Lindholm, M., Richman, R., Tsanakas, A. ORCID: 0000-0003-4552-5532 & Wüthrich, M. V. (2023). What is fair? Proxy discrimination vs. demographic disparities in insurance pricing. .

Abstract

Indirect discrimination and fairness are major concerns in algorithmic models. This is particularly true in insurance, where protected policyholder attributes are not allowed to be used for insurance pricing. Simply disregarding protected policyholder attributes is not an appropriate solution, as this still allows for the possibility of inferring protected attributes from non-protected covariates. Such inference leads to so-called proxy or indirect discrimination. Though proxy discrimination is qualitatively different from the group fairness concepts in the machine learning literature, group fairness criteria have been proposed to control the impact of protected attributes on the calculation of insurance prices.
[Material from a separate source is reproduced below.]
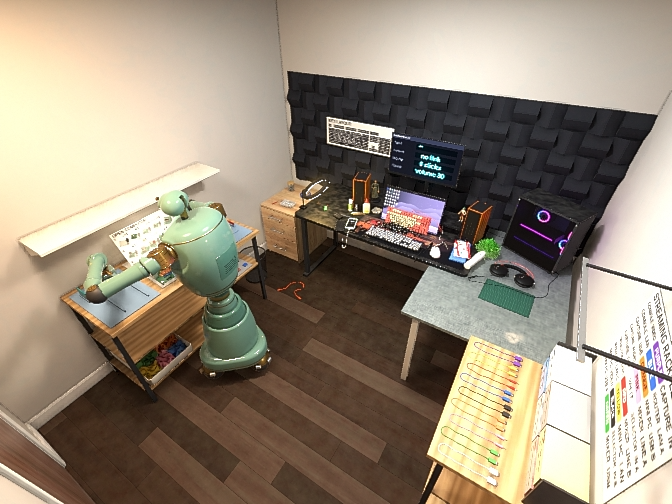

The purpose of this paper is to discuss the differences between, on the one hand, direct and indirect discrimination in insurance and, on the other, the most popular group fairness axioms. In particular, we show that one does not imply the other, as these concepts are materially different. Furthermore, we discuss input data pre-processing and model post-processing methods that achieve both discrimination-free insurance prices and group fairness by demographic parity. The main tool in these methods is the theory of optimal transport.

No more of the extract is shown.